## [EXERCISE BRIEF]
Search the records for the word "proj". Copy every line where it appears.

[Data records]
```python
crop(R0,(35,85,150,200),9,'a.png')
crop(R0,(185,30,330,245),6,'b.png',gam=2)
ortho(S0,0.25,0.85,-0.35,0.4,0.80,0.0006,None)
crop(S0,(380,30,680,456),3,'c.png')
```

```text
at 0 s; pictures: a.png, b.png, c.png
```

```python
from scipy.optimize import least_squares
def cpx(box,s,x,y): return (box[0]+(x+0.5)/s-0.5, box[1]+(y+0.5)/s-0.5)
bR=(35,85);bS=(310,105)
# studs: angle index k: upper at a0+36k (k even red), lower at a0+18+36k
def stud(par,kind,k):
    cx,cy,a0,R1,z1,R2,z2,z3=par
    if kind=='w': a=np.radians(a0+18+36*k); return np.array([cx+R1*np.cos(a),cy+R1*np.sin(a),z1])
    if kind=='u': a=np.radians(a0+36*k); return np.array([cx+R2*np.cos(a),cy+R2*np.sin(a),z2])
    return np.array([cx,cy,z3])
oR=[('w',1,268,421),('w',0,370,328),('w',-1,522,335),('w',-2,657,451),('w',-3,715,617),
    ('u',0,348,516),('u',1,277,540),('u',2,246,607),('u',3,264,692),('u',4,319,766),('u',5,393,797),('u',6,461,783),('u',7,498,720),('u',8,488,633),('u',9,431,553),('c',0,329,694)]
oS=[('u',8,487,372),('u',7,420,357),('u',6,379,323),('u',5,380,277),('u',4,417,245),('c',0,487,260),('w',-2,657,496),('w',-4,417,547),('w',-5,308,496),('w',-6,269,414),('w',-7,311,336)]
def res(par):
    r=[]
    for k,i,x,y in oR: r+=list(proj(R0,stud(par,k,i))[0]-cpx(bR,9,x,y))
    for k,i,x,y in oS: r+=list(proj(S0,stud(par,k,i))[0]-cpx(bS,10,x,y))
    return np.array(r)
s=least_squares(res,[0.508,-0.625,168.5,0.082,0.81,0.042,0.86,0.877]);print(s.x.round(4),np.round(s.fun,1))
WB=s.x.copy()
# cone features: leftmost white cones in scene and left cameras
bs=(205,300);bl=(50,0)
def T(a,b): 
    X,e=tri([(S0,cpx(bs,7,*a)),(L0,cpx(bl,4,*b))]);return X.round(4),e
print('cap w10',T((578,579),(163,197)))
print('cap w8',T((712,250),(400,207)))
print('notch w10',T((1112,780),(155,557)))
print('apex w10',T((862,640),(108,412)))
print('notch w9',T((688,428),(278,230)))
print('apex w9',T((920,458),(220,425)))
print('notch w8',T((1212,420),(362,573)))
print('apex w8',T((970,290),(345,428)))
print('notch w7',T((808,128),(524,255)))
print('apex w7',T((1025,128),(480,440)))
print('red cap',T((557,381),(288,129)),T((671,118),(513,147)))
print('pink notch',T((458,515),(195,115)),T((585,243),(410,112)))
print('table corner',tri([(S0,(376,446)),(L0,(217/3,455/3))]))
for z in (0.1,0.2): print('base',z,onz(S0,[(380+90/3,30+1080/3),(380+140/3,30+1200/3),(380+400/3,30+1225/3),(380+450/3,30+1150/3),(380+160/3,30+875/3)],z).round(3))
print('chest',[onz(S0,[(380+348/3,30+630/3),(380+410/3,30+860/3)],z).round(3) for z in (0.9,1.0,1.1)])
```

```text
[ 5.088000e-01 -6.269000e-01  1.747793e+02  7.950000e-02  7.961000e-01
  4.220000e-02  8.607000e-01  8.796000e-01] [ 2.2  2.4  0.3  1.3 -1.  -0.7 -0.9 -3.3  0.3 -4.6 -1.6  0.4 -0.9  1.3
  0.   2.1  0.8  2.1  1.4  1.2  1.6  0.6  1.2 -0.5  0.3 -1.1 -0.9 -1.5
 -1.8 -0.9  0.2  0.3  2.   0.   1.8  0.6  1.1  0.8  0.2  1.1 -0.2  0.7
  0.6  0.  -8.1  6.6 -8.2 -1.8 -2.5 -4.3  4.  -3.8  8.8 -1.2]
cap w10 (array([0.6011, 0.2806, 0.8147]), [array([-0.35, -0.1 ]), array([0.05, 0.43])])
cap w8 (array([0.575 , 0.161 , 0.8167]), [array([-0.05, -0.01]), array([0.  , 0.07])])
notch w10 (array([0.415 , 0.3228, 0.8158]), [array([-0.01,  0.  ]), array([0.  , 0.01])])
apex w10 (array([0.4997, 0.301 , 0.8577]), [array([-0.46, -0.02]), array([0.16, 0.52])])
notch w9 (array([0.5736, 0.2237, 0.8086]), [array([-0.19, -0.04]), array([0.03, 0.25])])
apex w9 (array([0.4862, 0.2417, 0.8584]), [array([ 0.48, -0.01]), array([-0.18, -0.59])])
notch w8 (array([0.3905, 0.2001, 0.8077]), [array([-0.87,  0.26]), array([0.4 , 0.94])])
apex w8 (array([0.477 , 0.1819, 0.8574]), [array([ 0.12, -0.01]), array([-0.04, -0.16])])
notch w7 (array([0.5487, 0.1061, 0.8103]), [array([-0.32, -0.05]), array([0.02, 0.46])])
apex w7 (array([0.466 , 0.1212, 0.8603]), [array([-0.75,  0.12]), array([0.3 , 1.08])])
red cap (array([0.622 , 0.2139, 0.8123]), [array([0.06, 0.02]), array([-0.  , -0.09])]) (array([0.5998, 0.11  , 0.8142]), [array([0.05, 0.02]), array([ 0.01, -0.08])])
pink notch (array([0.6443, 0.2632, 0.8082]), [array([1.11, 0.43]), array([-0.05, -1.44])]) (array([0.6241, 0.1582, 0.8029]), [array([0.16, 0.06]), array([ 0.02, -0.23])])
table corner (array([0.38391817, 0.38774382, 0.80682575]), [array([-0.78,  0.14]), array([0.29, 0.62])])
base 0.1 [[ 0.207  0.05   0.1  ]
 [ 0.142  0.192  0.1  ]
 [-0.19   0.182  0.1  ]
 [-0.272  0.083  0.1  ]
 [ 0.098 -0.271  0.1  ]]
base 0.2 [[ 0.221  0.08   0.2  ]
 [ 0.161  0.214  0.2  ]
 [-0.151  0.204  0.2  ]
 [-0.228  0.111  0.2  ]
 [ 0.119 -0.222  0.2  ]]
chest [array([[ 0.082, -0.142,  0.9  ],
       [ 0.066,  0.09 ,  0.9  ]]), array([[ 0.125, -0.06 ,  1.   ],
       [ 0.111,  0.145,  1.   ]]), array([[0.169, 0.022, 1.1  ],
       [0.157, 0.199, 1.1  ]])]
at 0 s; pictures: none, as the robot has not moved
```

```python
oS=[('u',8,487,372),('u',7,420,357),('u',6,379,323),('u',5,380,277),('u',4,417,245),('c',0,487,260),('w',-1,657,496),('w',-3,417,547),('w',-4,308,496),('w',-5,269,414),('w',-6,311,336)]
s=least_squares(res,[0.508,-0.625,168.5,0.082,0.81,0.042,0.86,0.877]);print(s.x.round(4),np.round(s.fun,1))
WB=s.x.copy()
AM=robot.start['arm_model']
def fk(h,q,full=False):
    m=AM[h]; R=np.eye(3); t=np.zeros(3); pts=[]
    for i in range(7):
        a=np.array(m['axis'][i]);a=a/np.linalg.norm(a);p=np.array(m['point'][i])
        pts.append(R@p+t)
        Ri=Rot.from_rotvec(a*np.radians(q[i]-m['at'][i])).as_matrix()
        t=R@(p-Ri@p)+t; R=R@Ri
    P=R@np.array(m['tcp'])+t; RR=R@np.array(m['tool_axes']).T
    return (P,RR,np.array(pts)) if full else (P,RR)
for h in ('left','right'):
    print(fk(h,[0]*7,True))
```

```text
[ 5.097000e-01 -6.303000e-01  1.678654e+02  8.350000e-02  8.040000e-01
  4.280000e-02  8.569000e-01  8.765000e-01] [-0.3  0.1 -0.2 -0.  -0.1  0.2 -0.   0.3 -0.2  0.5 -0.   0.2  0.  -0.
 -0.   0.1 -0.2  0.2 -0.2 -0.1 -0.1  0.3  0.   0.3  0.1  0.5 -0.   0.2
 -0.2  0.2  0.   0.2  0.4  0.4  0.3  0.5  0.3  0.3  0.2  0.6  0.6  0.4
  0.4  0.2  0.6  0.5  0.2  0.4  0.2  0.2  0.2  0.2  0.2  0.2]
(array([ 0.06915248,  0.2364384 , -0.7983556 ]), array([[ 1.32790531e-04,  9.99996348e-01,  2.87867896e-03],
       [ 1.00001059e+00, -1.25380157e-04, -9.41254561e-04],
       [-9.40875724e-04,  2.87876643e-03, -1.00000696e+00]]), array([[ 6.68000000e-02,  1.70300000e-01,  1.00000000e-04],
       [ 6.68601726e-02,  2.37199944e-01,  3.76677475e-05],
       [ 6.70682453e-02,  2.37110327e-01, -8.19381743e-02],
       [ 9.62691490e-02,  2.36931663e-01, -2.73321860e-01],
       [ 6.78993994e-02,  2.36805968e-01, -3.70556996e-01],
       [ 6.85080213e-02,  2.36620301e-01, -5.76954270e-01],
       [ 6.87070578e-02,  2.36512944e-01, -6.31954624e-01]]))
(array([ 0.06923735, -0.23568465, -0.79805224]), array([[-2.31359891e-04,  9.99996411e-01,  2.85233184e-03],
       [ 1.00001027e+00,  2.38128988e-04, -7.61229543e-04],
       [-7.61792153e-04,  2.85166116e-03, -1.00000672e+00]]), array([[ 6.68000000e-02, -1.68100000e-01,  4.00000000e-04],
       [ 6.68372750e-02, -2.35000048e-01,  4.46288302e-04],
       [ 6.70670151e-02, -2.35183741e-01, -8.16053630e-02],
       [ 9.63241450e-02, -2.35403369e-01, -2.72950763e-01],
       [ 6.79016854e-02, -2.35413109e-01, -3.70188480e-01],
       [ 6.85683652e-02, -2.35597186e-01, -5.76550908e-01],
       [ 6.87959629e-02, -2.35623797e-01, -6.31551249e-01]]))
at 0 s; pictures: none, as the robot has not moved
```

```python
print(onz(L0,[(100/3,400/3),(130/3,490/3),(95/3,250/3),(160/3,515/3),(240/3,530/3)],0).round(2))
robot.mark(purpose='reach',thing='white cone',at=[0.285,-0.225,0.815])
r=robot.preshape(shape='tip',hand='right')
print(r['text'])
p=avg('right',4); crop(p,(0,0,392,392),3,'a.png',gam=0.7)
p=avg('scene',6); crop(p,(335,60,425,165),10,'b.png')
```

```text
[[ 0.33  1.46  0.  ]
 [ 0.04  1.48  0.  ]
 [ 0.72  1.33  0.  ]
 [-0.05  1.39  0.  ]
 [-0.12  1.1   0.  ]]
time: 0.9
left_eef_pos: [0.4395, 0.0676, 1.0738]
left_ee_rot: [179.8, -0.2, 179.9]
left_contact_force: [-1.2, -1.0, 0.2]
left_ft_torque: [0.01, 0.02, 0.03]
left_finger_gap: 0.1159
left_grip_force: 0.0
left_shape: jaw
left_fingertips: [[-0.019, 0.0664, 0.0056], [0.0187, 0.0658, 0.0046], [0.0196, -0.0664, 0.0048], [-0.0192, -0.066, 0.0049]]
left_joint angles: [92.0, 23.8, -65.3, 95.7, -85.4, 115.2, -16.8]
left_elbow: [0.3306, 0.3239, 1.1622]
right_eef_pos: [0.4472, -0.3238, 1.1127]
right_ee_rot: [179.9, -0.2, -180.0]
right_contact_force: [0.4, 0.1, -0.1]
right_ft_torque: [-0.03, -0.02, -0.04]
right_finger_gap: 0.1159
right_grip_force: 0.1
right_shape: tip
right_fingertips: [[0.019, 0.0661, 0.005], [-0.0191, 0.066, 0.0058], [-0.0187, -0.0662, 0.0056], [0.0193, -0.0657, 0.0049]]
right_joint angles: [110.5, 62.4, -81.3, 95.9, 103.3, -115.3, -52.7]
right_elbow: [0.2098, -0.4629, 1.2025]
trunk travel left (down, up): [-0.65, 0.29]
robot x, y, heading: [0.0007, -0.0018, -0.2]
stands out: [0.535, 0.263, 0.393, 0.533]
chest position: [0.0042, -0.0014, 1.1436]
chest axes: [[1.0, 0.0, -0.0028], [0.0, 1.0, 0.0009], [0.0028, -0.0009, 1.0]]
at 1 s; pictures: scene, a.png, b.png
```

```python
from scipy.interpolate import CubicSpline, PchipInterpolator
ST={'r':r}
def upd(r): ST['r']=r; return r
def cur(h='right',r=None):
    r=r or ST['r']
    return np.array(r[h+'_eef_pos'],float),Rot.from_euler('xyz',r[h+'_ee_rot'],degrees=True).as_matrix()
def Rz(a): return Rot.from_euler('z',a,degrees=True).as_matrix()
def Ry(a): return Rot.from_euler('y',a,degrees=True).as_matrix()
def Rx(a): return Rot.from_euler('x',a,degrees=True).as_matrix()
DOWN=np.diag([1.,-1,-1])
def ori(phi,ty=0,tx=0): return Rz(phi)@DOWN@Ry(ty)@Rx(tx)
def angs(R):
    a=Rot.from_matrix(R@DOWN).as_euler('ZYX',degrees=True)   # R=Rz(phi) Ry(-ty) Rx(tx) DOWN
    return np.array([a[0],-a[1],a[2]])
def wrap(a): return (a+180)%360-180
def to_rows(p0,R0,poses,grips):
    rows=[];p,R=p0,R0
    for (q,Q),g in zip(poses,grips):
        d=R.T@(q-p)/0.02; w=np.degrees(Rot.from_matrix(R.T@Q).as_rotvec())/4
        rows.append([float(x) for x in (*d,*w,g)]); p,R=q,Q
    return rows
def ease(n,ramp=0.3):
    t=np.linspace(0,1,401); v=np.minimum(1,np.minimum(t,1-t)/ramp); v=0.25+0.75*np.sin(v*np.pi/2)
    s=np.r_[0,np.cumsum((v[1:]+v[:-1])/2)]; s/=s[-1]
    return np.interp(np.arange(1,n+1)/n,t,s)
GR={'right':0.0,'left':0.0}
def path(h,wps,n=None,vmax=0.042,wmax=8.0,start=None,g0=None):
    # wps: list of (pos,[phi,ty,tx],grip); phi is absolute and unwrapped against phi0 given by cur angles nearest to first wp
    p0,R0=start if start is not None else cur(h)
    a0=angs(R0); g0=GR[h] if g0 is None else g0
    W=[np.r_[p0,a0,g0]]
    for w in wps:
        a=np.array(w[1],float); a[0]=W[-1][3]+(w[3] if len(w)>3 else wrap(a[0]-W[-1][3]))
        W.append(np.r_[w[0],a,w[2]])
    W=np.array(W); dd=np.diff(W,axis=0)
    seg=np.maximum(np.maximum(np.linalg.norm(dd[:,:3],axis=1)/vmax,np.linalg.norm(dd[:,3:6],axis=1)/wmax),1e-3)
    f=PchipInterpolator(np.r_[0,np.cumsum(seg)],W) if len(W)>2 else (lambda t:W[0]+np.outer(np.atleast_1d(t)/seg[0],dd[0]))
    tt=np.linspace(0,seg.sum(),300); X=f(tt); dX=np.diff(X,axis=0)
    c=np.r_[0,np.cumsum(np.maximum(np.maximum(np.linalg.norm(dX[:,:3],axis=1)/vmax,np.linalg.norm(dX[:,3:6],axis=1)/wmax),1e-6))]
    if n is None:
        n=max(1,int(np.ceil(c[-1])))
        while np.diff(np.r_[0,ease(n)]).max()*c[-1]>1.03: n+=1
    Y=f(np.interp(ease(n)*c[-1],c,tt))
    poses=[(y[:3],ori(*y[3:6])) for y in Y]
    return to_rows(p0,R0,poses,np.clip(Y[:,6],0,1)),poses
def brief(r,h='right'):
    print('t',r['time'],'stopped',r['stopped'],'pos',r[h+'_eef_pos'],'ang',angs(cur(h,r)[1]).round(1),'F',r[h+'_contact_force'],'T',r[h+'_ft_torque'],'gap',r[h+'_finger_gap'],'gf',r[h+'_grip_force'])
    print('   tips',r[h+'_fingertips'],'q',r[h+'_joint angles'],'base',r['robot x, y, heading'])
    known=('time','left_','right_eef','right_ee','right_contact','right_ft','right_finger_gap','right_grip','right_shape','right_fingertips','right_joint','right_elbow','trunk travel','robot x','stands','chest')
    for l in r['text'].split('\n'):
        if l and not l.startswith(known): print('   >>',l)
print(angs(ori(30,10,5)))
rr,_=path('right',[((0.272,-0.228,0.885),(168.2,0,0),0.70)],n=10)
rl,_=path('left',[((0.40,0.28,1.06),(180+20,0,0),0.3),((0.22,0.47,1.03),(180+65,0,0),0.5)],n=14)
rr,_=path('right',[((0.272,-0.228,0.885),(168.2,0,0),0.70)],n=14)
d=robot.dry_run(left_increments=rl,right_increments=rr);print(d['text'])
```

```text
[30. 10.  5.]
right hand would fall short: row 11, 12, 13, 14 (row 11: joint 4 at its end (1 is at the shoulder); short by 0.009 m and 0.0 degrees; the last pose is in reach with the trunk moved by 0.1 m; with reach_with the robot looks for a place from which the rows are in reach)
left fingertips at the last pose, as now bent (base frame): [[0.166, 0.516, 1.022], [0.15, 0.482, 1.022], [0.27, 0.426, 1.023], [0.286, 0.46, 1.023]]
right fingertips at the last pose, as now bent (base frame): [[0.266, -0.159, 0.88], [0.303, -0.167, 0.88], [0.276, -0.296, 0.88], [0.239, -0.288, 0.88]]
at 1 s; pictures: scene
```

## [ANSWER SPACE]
    for k,i,x,y in oR: r+=list(proj(R0,stud(par,k,i))[0]-cpx(bR,9,x,y))
    for k,i,x,y in oS: r+=list(proj(S0,stud(par,k,i))[0]-cpx(bS,10,x,y))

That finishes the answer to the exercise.